Fake/urban legend. Work out the physics of it. Even if *all* the energy expended by the phones (up to max 2W for old GSM phones, less than half for newer phones using the higher frequency bands) went into the eggs (which is obviously not the case) it would take several hours to boil an egg.

There was a television show that tested this with more than a hundred phones. Of course, to no apparent effect.

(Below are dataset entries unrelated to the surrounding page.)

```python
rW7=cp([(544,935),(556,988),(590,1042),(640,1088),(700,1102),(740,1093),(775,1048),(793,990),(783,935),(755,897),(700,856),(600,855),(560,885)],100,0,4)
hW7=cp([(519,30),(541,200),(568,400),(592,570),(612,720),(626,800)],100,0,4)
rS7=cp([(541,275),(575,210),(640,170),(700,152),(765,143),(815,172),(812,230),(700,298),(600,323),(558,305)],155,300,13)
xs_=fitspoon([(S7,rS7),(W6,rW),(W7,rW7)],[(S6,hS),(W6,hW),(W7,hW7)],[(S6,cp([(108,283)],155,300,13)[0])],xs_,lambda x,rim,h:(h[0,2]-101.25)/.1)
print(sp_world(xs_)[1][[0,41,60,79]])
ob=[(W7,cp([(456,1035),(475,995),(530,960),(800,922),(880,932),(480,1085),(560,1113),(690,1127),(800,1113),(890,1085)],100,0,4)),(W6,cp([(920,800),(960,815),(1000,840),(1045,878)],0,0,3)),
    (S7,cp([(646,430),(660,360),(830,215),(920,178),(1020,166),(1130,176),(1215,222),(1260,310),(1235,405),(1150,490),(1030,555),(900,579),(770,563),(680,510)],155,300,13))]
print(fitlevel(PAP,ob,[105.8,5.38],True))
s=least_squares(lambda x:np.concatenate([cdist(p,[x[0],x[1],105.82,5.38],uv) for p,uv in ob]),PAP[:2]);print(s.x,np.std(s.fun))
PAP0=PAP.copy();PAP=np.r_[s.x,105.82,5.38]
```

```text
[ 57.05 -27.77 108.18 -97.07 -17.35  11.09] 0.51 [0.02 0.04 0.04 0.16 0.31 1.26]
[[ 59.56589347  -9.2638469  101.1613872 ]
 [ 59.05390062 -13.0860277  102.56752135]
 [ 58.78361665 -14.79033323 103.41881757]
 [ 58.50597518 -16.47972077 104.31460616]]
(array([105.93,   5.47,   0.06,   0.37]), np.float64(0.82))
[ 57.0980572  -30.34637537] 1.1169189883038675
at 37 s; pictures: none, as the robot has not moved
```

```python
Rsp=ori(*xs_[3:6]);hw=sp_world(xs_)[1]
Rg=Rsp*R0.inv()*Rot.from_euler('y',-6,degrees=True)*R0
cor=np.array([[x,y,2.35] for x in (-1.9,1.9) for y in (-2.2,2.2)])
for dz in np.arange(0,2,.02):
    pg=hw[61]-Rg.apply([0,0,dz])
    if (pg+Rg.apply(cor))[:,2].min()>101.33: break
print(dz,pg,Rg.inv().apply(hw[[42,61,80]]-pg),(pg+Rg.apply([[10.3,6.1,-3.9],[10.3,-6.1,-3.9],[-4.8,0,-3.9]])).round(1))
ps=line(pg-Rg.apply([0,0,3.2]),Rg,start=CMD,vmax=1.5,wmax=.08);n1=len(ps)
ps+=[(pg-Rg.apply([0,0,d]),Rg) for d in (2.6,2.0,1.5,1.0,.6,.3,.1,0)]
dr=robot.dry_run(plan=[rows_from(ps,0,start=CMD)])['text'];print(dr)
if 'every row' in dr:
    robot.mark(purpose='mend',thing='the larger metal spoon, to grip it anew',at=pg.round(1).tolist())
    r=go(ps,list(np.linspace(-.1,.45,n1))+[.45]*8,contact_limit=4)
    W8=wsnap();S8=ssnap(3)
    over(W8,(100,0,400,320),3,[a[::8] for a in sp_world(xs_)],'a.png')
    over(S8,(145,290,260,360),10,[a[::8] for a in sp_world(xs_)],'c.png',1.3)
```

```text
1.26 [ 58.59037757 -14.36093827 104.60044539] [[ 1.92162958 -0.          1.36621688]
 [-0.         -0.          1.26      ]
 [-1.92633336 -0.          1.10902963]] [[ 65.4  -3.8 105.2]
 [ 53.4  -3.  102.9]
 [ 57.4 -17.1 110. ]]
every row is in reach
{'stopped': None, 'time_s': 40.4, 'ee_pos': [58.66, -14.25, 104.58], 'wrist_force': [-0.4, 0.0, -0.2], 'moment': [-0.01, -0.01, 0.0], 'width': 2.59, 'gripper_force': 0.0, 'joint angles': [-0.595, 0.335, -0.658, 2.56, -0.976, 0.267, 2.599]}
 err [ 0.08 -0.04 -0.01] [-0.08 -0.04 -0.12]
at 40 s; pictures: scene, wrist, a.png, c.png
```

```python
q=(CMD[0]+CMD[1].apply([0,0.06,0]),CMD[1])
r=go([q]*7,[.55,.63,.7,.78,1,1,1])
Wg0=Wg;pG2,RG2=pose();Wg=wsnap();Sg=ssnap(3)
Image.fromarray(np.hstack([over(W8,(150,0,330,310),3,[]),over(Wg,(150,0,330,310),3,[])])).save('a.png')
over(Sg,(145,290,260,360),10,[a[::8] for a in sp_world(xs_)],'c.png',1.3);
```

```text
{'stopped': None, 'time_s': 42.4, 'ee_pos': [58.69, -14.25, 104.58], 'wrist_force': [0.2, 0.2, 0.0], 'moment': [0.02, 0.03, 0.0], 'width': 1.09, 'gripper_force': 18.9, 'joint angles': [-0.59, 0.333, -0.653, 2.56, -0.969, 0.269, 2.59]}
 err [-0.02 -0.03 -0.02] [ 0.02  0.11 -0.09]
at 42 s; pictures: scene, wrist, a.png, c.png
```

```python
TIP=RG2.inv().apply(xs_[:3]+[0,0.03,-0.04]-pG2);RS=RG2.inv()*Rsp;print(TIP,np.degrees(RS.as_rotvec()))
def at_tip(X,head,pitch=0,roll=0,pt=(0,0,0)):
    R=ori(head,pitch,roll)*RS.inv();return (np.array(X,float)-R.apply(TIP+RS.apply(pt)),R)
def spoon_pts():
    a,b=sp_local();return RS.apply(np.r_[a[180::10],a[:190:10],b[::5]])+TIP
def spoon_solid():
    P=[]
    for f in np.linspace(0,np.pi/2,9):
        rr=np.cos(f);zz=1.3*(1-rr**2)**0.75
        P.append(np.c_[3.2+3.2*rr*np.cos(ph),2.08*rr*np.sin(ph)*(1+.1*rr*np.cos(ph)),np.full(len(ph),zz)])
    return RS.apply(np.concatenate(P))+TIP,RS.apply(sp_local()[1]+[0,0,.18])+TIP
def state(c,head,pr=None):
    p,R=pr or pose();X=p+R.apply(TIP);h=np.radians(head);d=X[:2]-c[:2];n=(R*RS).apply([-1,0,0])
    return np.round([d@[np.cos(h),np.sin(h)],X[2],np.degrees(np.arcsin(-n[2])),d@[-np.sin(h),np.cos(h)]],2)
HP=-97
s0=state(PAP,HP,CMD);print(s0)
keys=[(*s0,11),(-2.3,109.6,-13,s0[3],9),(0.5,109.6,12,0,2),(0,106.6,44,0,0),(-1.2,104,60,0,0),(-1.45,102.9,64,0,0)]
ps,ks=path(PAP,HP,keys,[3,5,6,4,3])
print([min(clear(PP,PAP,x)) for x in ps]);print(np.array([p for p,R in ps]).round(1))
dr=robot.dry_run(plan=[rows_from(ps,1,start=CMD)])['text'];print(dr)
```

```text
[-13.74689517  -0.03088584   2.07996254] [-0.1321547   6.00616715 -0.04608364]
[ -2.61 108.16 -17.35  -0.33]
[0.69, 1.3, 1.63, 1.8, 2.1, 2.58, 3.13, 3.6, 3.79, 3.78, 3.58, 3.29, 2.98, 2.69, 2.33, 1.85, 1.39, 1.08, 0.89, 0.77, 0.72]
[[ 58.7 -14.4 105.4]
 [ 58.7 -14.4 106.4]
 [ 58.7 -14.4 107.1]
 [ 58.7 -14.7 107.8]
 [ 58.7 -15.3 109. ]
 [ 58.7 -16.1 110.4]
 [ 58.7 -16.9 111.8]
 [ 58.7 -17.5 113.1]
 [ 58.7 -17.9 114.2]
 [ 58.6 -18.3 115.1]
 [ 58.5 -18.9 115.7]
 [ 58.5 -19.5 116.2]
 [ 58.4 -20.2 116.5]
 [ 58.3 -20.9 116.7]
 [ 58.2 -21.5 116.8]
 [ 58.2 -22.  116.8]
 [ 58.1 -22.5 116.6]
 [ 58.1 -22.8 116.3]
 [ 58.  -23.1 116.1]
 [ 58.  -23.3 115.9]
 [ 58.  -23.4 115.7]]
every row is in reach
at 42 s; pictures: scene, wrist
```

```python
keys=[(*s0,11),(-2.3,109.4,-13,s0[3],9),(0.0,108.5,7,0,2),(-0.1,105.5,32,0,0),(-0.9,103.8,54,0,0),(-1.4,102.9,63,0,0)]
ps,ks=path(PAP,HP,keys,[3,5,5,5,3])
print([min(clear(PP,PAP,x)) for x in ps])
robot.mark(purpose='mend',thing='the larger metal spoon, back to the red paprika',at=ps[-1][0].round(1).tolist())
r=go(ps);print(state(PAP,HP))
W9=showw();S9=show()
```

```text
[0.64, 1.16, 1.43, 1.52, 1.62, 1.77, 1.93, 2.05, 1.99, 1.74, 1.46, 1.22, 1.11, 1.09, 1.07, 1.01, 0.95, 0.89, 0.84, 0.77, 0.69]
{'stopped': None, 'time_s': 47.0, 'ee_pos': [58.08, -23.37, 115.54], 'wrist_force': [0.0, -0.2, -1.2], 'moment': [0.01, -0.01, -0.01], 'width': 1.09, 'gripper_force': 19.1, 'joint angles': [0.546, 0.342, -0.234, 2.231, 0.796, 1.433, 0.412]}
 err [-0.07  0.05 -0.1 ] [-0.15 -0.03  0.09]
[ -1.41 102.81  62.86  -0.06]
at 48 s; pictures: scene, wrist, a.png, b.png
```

Edit: OK, so I'm bored and looked up the temperature for the yoke of an egg to coagulate, which is ~70 degrees Celsius. For a rough estimation, a calorie is ~4.18 Joule, and is the amount of energy needed to raise the temperature of 1 gram of water 1 degree Celsius. We'll assume that eggs have similar properties, and that a normal breakfast egg is 65 grams. To give the cell phones a fighting chance we'll also assume that the egg has room temperature (20 degrees Celsius) before the experiment.

Thus we need: 50 x 65 x 4.18J ~ 13.600J. Since 1 Joule equals 1 Watt second, two modern cell phones, transmitting at max power, would need 1 hour 53 minutes to hard boil and egg, if there were no other energy loss (in reality, only a tiny fraction of the energy spent will actually work on the egg). If we're generous 10% of the transmitted energy will be absorbed bringing us to 18 hours 48 minutes. Then we have to factor in that quite a bit of heat will radiate from the egg into the cooler surrounding air... You get the point.
 
Last edited by a moderator:
The egg will likely dissipate any energy/heat it absorbs faster than it is received, under non-contrieved real-world conditions anyway. I'm sure someone could cook up some scenario in a lab (no pun intended) where this was not the case, perhaps using waveguides/reflectors or whatever, but that's cheating.
 
Another contrivance is simply that certain varieties of phones have heat issues with their batteries if you talk on them while they're plugged in. Two sources of energy, one of which is quite simply radiant heat can do something if you throw in all the other cheating.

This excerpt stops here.